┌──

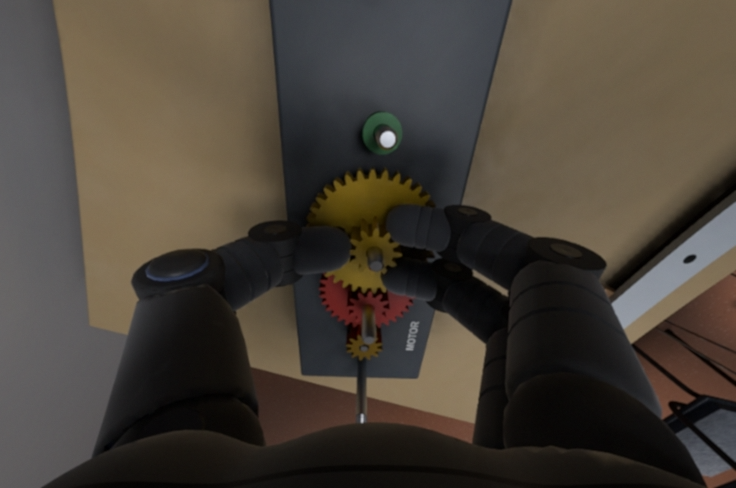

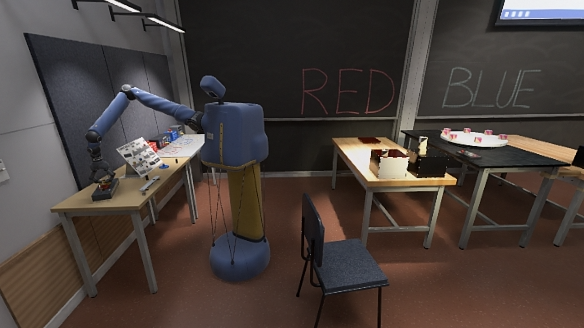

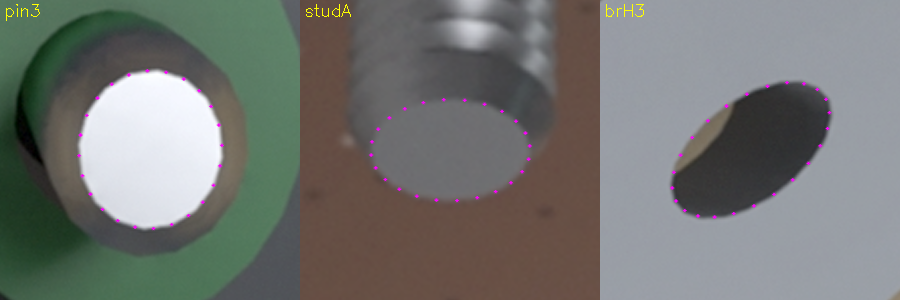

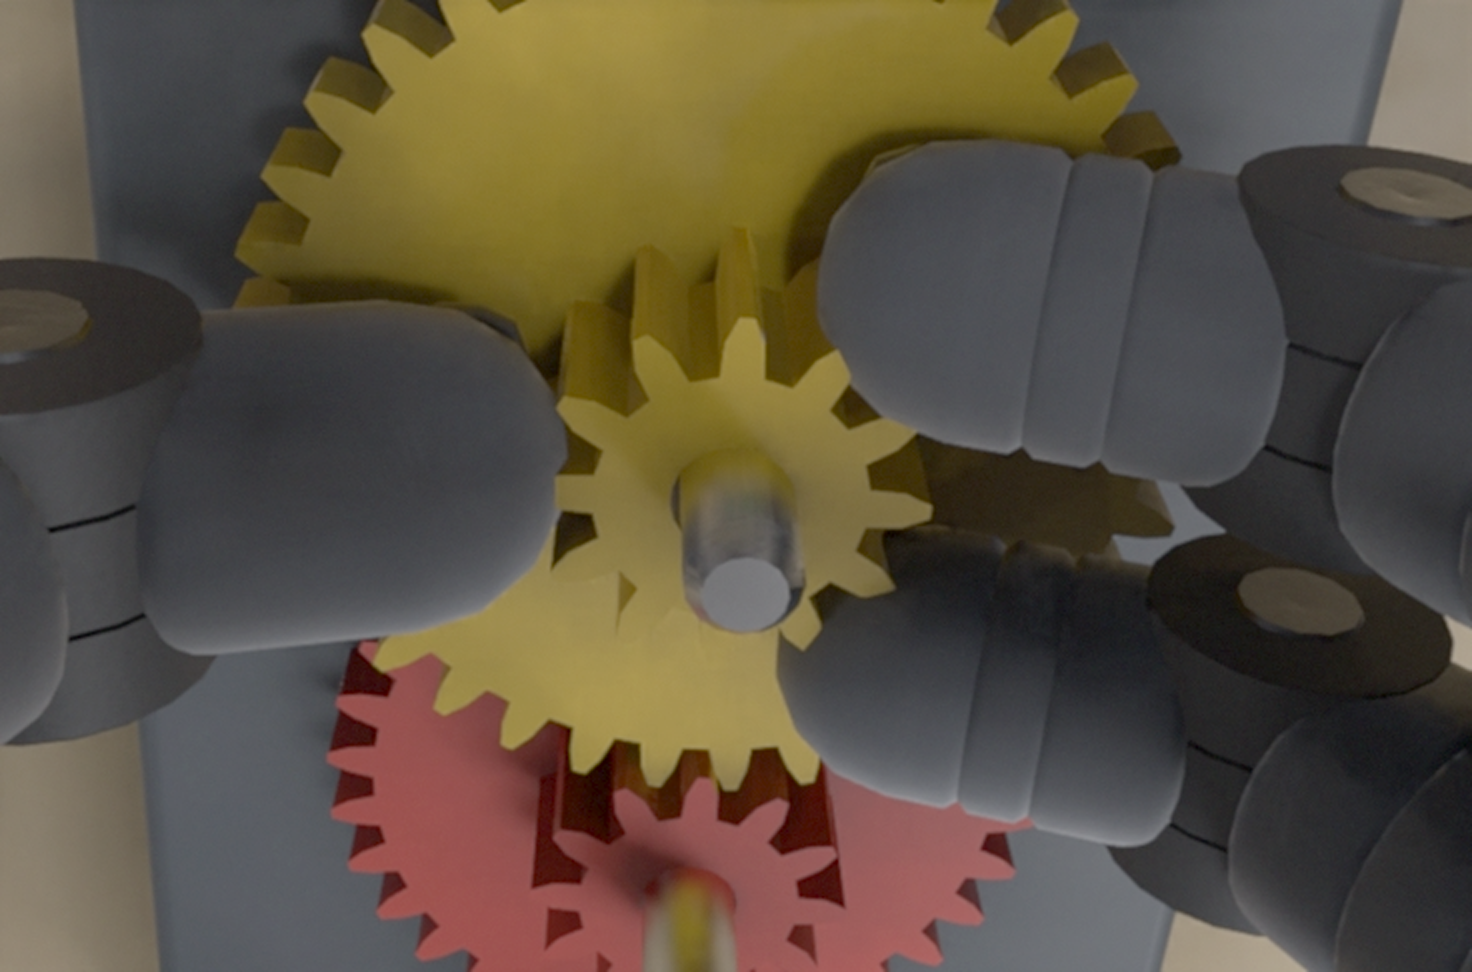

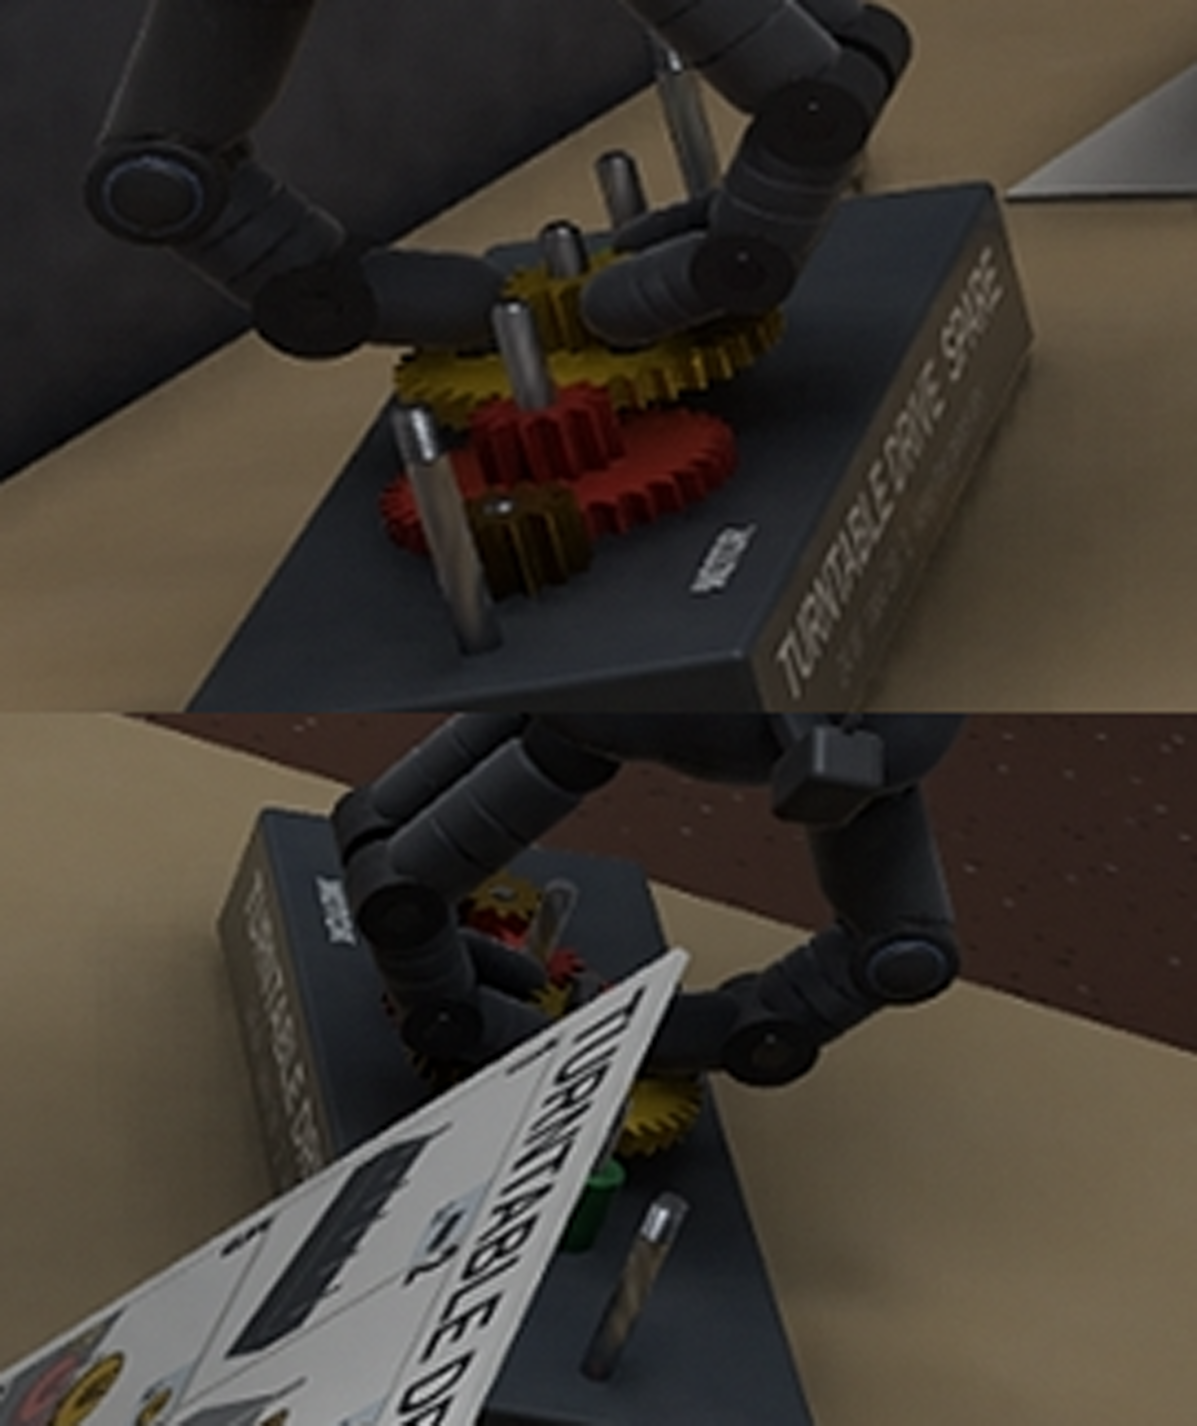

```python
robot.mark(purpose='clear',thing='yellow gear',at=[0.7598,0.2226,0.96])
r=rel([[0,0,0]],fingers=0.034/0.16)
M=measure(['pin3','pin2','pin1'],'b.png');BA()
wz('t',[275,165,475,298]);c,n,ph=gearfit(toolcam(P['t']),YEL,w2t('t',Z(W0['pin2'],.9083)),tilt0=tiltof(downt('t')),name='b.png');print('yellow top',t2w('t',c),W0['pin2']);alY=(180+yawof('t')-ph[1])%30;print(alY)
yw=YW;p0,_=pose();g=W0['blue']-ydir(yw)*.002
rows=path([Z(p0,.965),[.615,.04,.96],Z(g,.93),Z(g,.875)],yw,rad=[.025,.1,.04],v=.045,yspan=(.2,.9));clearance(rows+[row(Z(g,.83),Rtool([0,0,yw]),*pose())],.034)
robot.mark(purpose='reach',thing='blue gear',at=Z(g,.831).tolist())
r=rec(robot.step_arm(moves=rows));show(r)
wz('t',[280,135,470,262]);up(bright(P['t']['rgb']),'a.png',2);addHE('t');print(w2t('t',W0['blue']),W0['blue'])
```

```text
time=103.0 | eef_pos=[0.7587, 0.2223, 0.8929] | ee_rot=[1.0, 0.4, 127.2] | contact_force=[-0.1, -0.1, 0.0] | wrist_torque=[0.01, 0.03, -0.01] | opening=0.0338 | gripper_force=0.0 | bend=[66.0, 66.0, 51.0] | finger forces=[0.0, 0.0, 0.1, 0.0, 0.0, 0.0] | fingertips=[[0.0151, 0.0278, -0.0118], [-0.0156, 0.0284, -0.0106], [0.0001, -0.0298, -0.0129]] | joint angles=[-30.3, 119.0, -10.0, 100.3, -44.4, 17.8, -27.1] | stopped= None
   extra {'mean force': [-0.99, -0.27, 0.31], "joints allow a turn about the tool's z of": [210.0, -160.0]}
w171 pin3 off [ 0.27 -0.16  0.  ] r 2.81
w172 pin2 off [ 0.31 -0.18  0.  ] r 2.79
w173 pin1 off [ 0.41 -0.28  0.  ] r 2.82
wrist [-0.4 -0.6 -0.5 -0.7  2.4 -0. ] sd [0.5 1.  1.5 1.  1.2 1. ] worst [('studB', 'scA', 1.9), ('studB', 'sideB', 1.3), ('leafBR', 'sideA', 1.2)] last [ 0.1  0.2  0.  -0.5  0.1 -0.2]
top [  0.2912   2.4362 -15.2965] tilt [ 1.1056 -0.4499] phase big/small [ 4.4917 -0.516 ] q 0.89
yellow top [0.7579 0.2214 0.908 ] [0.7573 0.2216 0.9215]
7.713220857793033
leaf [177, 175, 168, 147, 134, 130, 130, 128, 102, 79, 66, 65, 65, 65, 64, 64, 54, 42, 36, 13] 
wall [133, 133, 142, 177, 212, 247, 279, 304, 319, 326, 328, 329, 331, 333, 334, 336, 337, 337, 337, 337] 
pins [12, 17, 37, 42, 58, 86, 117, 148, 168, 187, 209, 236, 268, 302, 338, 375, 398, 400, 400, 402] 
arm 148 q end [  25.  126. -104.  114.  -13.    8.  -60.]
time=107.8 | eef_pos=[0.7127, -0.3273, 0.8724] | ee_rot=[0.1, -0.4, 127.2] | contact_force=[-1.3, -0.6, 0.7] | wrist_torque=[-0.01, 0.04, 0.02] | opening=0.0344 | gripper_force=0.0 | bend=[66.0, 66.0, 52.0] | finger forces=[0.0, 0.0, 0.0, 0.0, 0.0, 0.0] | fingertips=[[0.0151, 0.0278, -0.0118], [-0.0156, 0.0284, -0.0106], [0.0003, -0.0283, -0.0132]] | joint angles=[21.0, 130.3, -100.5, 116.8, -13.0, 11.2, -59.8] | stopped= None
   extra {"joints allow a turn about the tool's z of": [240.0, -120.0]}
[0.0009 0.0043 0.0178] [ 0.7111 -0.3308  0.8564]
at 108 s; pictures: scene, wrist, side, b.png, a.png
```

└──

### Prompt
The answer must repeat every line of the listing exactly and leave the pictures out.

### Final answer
```python
robot.mark(purpose='clear',thing='yellow gear',at=[0.7598,0.2226,0.96])
r=rel([[0,0,0]],fingers=0.034/0.16)
M=measure(['pin3','pin2','pin1'],'b.png');BA()
wz('t',[275,165,475,298]);c,n,ph=gearfit(toolcam(P['t']),YEL,w2t('t',Z(W0['pin2'],.9083)),tilt0=tiltof(downt('t')),name='b.png');print('yellow top',t2w('t',c),W0['pin2']);alY=(180+yawof('t')-ph[1])%30;print(alY)
yw=YW;p0,_=pose();g=W0['blue']-ydir(yw)*.002
rows=path([Z(p0,.965),[.615,.04,.96],Z(g,.93),Z(g,.875)],yw,rad=[.025,.1,.04],v=.045,yspan=(.2,.9));clearance(rows+[row(Z(g,.83),Rtool([0,0,yw]),*pose())],.034)
robot.mark(purpose='reach',thing='blue gear',at=Z(g,.831).tolist())
r=rec(robot.step_arm(moves=rows));show(r)
wz('t',[280,135,470,262]);up(bright(P['t']['rgb']),'a.png',2);addHE('t');print(w2t('t',W0['blue']),W0['blue'])
```

```text
time=103.0 | eef_pos=[0.7587, 0.2223, 0.8929] | ee_rot=[1.0, 0.4, 127.2] | contact_force=[-0.1, -0.1, 0.0] | wrist_torque=[0.01, 0.03, -0.01] | opening=0.0338 | gripper_force=0.0 | bend=[66.0, 66.0, 51.0] | finger forces=[0.0, 0.0, 0.1, 0.0, 0.0, 0.0] | fingertips=[[0.0151, 0.0278, -0.0118], [-0.0156, 0.0284, -0.0106], [0.0001, -0.0298, -0.0129]] | joint angles=[-30.3, 119.0, -10.0, 100.3, -44.4, 17.8, -27.1] | stopped= None
   extra {'mean force': [-0.99, -0.27, 0.31], "joints allow a turn about the tool's z of": [210.0, -160.0]}
w171 pin3 off [ 0.27 -0.16  0.  ] r 2.81
w172 pin2 off [ 0.31 -0.18  0.  ] r 2.79
w173 pin1 off [ 0.41 -0.28  0.  ] r 2.82
wrist [-0.4 -0.6 -0.5 -0.7  2.4 -0. ] sd [0.5 1.  1.5 1.  1.2 1. ] worst [('studB', 'scA', 1.9), ('studB', 'sideB', 1.3), ('leafBR', 'sideA', 1.2)] last [ 0.1  0.2  0.  -0.5  0.1 -0.2]
top [  0.2912   2.4362 -15.2965] tilt [ 1.1056 -0.4499] phase big/small [ 4.4917 -0.516 ] q 0.89
yellow top [0.7579 0.2214 0.908 ] [0.7573 0.2216 0.9215]
7.713220857793033
leaf [177, 175, 168, 147, 134, 130, 130, 128, 102, 79, 66, 65, 65, 65, 64, 64, 54, 42, 36, 13] 
wall [133, 133, 142, 177, 212, 247, 279, 304, 319, 326, 328, 329, 331, 333, 334, 336, 337, 337, 337, 337] 
pins [12, 17, 37, 42, 58, 86, 117, 148, 168, 187, 209, 236, 268, 302, 338, 375, 398, 400, 400, 402] 
arm 148 q end [  25.  126. -104.  114.  -13.    8.  -60.]
time=107.8 | eef_pos=[0.7127, -0.3273, 0.8724] | ee_rot=[0.1, -0.4, 127.2] | contact_force=[-1.3, -0.6, 0.7] | wrist_torque=[-0.01, 0.04, 0.02] | opening=0.0344 | gripper_force=0.0 | bend=[66.0, 66.0, 52.0] | finger forces=[0.0, 0.0, 0.0, 0.0, 0.0, 0.0] | fingertips=[[0.0151, 0.0278, -0.0118], [-0.0156, 0.0284, -0.0106], [0.0003, -0.0283, -0.0132]] | joint angles=[21.0, 130.3, -100.5, 116.8, -13.0, 11.2, -59.8] | stopped= None
   extra {"joints allow a turn about the tool's z of": [240.0, -120.0]}
[0.0009 0.0043 0.0178] [ 0.7111 -0.3308  0.8564]
at 108 s; pictures: scene, wrist, side, b.png, a.png
```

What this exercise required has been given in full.